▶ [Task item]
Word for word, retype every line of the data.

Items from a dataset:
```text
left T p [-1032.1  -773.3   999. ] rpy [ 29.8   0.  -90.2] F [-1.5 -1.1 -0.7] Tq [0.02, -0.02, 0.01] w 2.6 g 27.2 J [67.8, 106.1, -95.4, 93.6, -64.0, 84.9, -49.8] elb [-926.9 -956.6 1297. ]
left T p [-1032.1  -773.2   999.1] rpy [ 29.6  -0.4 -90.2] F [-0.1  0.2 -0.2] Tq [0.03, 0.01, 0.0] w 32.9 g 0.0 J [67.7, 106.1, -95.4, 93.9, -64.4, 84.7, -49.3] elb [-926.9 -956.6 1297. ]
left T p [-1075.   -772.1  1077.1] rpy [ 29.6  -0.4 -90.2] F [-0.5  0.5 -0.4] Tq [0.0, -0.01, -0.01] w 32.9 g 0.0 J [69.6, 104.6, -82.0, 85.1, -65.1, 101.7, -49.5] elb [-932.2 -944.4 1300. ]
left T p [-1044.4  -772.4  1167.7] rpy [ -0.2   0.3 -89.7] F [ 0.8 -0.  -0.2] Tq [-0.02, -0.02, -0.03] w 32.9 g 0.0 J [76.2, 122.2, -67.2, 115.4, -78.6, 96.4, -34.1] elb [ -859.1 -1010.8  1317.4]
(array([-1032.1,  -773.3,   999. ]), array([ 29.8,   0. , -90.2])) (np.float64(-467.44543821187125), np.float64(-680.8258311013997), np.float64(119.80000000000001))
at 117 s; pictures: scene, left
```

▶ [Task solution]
```text
left T p [-1032.1  -773.3   999. ] rpy [ 29.8   0.  -90.2] F [-1.5 -1.1 -0.7] Tq [0.02, -0.02, 0.01] w 2.6 g 27.2 J [67.8, 106.1, -95.4, 93.6, -64.0, 84.9, -49.8] elb [-926.9 -956.6 1297. ]
left T p [-1032.1  -773.2   999.1] rpy [ 29.6  -0.4 -90.2] F [-0.1  0.2 -0.2] Tq [0.03, 0.01, 0.0] w 32.9 g 0.0 J [67.7, 106.1, -95.4, 93.9, -64.4, 84.7, -49.3] elb [-926.9 -956.6 1297. ]
left T p [-1075.   -772.1  1077.1] rpy [ 29.6  -0.4 -90.2] F [-0.5  0.5 -0.4] Tq [0.0, -0.01, -0.01] w 32.9 g 0.0 J [69.6, 104.6, -82.0, 85.1, -65.1, 101.7, -49.5] elb [-932.2 -944.4 1300. ]
left T p [-1044.4  -772.4  1167.7] rpy [ -0.2   0.3 -89.7] F [ 0.8 -0.  -0.2] Tq [-0.02, -0.02, -0.03] w 32.9 g 0.0 J [76.2, 122.2, -67.2, 115.4, -78.6, 96.4, -34.1] elb [ -859.1 -1010.8  1317.4]
(array([-1032.1,  -773.3,   999. ]), array([ 29.8,   0. , -90.2])) (np.float64(-467.44543821187125), np.float64(-680.8258311013997), np.float64(119.80000000000001))
at 117 s; pictures: scene, left
```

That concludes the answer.